Respinto quindi il ricorso presentato dagli avvocati difensori Anna Maria Uras e Franco Luigi Satta – quest’ultimo è subentrato all’avvocato Francesco Pilloni nei giorni scorsi – che chiedevano che don Giovanni Usai potesse lasciare il convento dei frati Cappuccini che aveva eletto quale domicilio in cui trascorrere i giorni di custodia cautelare.
Il tempo però ora si allargherà inevitabilmente, perché di fronte c’è la decisione del tribunale cagliaritano che conferma quanto deciso dal giudice per le indagini preliminari Mauro Pusceddu in seguito alla richiesta del pubblico ministero Diana Lecca che coordina l’inchiesta su un presunto giro di prostituzione in cui sarebbero rimaste coinvolte alcune detenute nigeriane e che avrebbe avuto come fulcro proprio la comunità di accoglienza del Samaritano.
L’accusa più pesante per il sacerdote – nell’inchiesta, ma solo per gli episodi di prostituzione, sono coinvolti anche due nigeriani, uno dei quali è ancora latitante – rimane però quella di aver costretto una delle ospiti della comunità ad avere con lui un rapporto sessuale.
La difesa era convinta di poter smontare le accuse sin dall’udienza del riesame, invece le cose sono andate diversamente.

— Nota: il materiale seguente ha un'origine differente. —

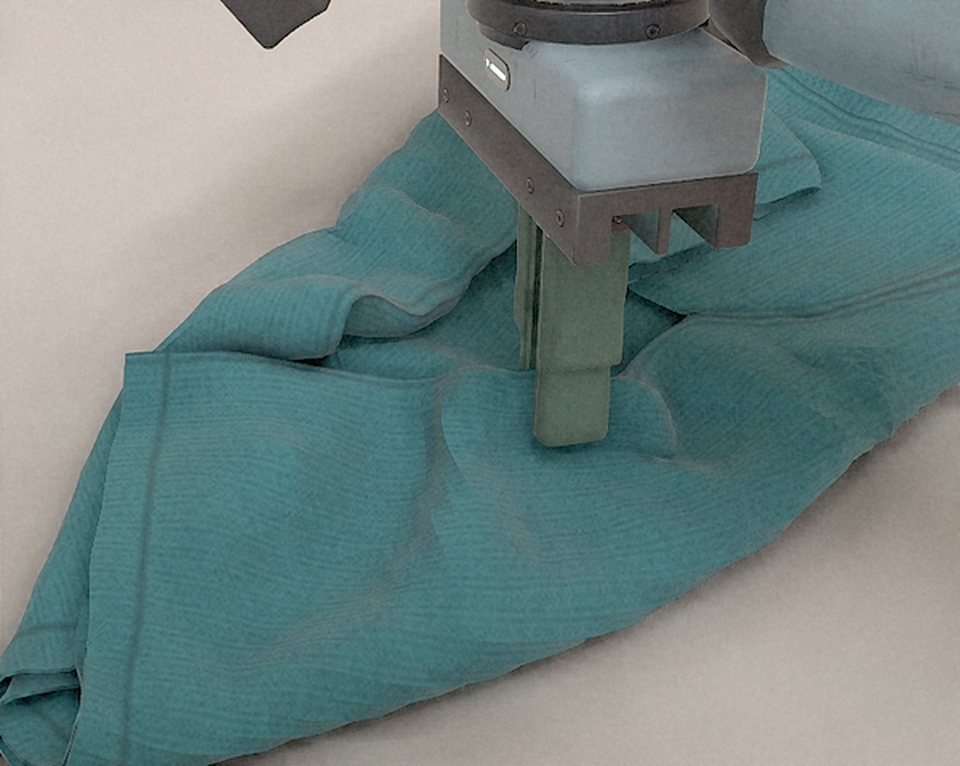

Le motivazioni ancora non sono state rese pubbliche, ma la conferma della custodia cautelare agli arresti domiciliari è legata al pericolo di inquinamento delle prove e ovviamente ai gravi indizi di colpevolezza che, secondo l’accusa, gravano sull’indagato. Indizi che sono contenuti nelle numerose pagine dell’inchiesta che ancora sembra essere lontana dalla conclusione. Oltre che sui due reati già indicati, la Procura batte anche altri versanti come quelli legati alla distribuzione del cibo al Samaritano e all’utilizzo poco chiaro di fondi pubblici.